第7話 警戒

「・・・大丈夫か?」


少女が呆けていると、男がこちらを心配そうに見て声をかけた。


「えっ!あ、はい。大丈夫です!!あれ?・・・いたたっ!?」


一瞬遅れて我に返った少女は男が自分に話し掛けていることに気が付くと慌てて返事をする。


と同時に、安心して気が緩んだのか、左肩の怪我の痛みがぶり返し思わず顔をしかめる少女。


「・・・余り大丈夫では無さそうだな」


男は少女の状況を理解して近づいてくる様子だ。


「来ないでっ!!」


次の瞬間、少女は思わず叫んでいた。


への字に曲がった唇からも警戒心が垣間見える。


ピタ


男は少女の言葉に従い、歩みを止める。


「あっ・・・ごめんなさい・・・」


この人は命の恩人だ。


少女は咄嗟に出てしまった言葉を後悔しつつ、男にすぐに謝る。


同族である魔人族達からも長い間差別を受け、最後には追放までされた少女にとっては誰ひとりとして心から信用できる人物はいない。


他人に近づかれる事も恐怖でしかなかった。


しかも、相手は人族。


この人族を信じたいという気持ちが芽生えつつもどう接したら良いか少女には全く分からなかった。


「・・・」


だが男は少女の目を見て悟っていた。


(ああ。この目は知っている。昔の俺と同じ目だ。誰も信じられなかったあの時の俺と・・・)

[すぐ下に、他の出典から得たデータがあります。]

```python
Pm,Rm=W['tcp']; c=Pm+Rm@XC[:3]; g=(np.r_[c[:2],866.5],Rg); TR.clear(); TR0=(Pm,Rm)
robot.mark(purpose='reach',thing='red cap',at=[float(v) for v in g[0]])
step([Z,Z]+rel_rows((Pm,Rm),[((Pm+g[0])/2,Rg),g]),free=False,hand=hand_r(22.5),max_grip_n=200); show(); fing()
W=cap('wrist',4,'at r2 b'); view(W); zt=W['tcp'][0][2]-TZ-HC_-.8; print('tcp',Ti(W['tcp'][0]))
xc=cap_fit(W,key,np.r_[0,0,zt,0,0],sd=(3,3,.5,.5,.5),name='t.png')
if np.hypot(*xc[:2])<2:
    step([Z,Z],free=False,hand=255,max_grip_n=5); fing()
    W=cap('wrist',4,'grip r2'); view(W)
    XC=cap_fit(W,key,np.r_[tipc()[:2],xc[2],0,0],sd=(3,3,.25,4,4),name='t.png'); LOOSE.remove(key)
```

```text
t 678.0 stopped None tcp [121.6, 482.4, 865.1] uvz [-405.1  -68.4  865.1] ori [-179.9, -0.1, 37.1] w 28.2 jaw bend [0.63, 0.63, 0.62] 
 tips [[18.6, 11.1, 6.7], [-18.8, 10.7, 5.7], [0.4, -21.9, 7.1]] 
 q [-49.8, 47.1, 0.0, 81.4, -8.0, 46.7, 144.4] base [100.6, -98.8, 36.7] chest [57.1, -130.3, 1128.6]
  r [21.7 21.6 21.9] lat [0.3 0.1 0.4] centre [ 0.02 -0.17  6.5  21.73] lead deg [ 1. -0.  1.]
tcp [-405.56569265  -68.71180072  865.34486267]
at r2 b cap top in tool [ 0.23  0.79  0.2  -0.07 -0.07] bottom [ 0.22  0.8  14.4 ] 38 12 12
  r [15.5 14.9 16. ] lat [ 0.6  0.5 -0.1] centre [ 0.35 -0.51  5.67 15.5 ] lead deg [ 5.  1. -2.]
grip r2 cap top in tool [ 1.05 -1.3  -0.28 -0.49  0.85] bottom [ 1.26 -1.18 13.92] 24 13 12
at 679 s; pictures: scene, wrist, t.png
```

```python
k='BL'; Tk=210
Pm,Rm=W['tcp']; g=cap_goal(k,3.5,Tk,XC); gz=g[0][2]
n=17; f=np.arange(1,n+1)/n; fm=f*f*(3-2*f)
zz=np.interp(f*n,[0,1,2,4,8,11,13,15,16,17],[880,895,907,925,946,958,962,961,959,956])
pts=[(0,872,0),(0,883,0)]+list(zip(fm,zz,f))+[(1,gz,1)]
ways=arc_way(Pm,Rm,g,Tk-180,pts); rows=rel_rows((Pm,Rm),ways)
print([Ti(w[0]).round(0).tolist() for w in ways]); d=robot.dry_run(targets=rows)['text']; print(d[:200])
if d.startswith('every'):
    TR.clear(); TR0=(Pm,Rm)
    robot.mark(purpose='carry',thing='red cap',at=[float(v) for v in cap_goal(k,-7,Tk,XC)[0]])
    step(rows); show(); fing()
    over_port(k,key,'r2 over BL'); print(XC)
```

男はそれを悟ると、急に目の前の少女を本当の意味で助けてあげたいと思った。


「・・・安心しろ。その肩の傷の手当てをしてやりたいだけだ。」


「・・・」


男の態度に少女が先ほどよりは若干警戒心を緩めたようだ。


少女の唇のへの字がさっきより緩んでいる。


「・・・近づいても良いか?」


もう一度優しく尋ねると、


こくり


少女が遠慮がちに小さく頷いた。


フッ


男は少女が頷いたことを確認し、ふっと優しく微笑み、ゆっくりと一歩一歩近づいて行く。


やがて少女の目の前までくると、


「・・・手当てをするから右手をどけてくれるか?」


と問う。


「・・・」


すっかり大人しくなった少女は返事の代わりに右手をどける。


そして血にまみれた右手を自分の頭の上の何かを隠すように置いた。


「・・・傷は思ったよりも深く無いようだな。これなら低級の回復薬で大丈夫そうだな。少し染みるぞ」


男は少女が何を隠したいのか気が付いたが気が付かないふりをする。


傷の具合から必要な回復薬の種類の検討をつけると懐から小瓶を取り出し蓋を開けた。


「っ!?」


男が回復薬を少女の傷口に掛けると痛そうな様子を見せながらも声を出すまいと必死で耐える。


「・・・よし、これでいいだろう」


男は少女の傷の状況を確認した後そう呟き、数歩後ろに下がる。


それは、警戒している少女にこれ以上刺激を与えないようにするための配慮であった。